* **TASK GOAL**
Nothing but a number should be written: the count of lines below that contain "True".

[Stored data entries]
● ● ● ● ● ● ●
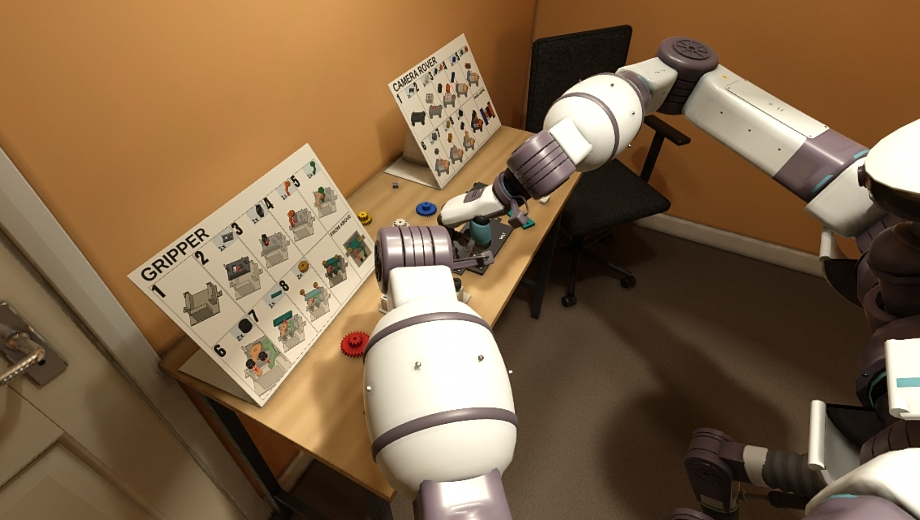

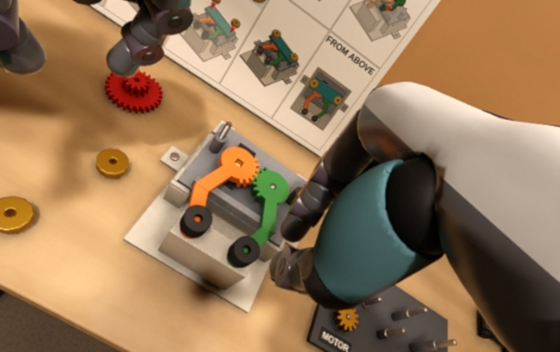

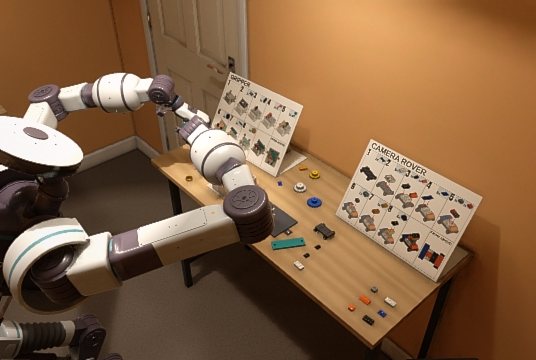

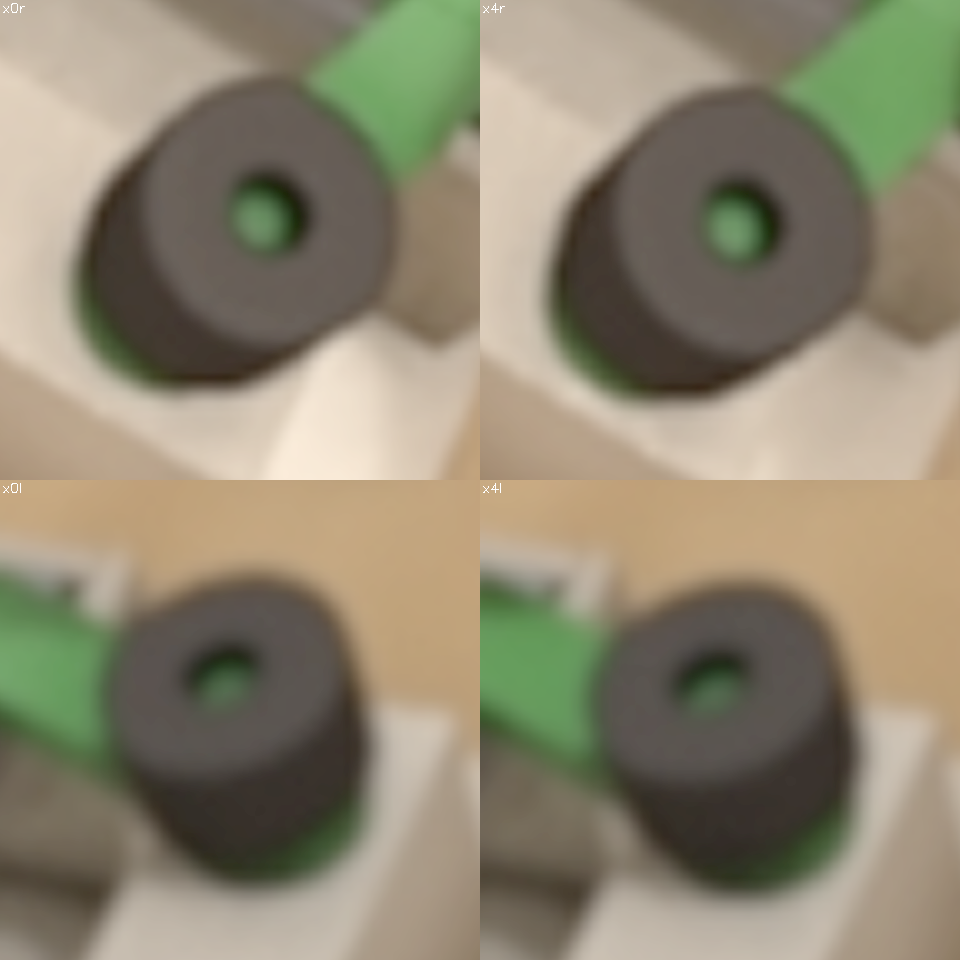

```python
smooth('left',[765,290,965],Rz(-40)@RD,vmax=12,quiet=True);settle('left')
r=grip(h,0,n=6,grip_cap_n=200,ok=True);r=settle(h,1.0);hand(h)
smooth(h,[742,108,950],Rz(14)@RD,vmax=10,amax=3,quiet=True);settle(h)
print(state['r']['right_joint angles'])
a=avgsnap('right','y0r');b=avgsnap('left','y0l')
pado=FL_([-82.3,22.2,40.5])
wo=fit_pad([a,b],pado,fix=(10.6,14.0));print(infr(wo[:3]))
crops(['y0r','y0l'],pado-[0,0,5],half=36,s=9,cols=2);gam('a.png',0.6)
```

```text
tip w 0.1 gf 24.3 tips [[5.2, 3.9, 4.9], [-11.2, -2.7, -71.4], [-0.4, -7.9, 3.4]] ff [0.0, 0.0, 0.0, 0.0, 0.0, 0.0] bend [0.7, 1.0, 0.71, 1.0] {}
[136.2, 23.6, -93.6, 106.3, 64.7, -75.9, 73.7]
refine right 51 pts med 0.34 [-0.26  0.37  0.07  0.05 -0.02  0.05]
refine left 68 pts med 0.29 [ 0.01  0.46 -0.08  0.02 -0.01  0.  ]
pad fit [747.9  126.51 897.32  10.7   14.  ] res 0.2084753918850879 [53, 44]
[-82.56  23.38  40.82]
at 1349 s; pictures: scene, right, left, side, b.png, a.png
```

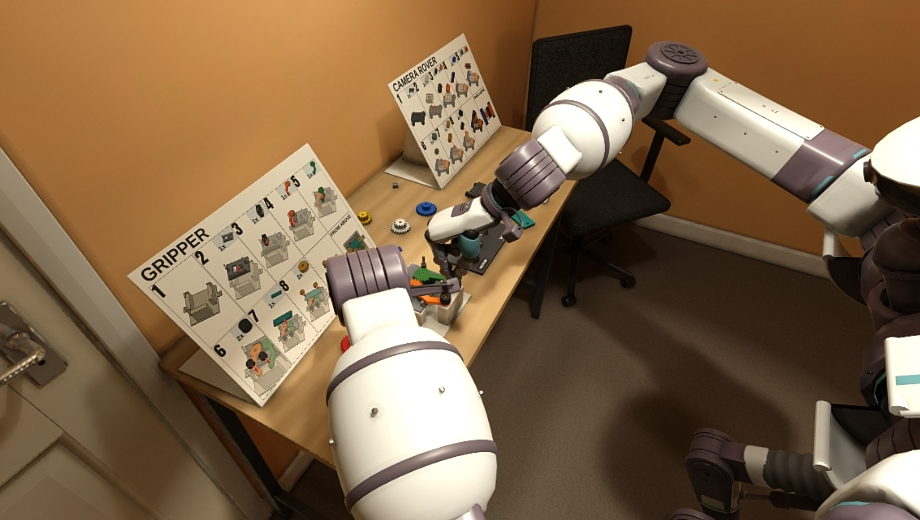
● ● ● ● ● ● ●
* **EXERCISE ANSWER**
3